UAE Corporate Income Tax: Uniqus explains why it’s important to join the discussion on impact beyond tax

There are implications for accounting and reporting, IT systems, finance and tax processes, governance, people and wider business

By Dinesh Jangid

  • Follow us on
  • google-news
  • whatsapp
  • telegram

Top Stories

Published: Tue 4 Jul 2023, 3:56 PM

Last updated: Tue 4 Jul 2023, 3:59 PM

The deliberations on the tax impact have been ongoing since the announcement of CIT Law by UAE Ministry of Finance in January 2022 and release of the consultation paper in April 2022. While entities in UAE are aware of the applicability of CIT Law for the financial years beginning on or after 1 June 2023 and levy of standard rate of 9 per cent on taxable profits above the threshold of Dh375,000, much thought needs to be given to its far-reaching impact beyond tax — on accounting and reporting, IT systems, finance and tax processes, governance, people and wider business.

We, at Uniqus have an in-depth understanding and extensive experience of helping clients with similar tax and accounting challenges. Our dedicated team of professionals is continuously engaging with clients to help them navigate this exciting CIT journey and ensure smooth and seamless implementation.

Below is a brief snapshot of the multi-fold impact of CIT law on businesses along with questions for consideration, to help you get started:

Whether accounting and reporting considerations have been evaluated?

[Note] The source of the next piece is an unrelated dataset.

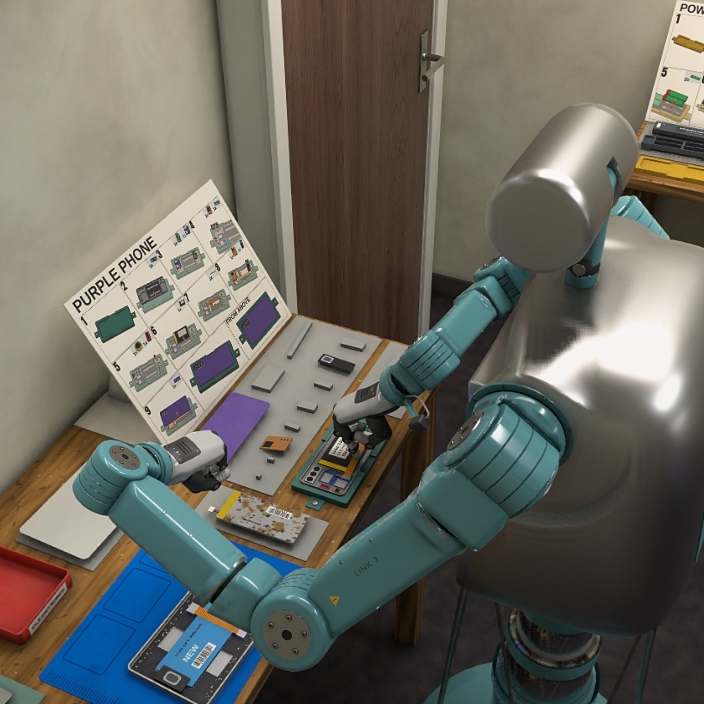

Entities preparing their financial statements under international financial reporting standard will need to obtain an understanding of the key concepts under IAS 12, Income Taxes, such as current tax, deferred tax and tax base.

The CIT Law clearly lays out rules for calculating taxable income and provides guidance with respect to various matters including election choices available, unutilised tax losses, interest and other deductible expenditure, formation of tax groups, business restructuring reliefs and transfer of tax losses.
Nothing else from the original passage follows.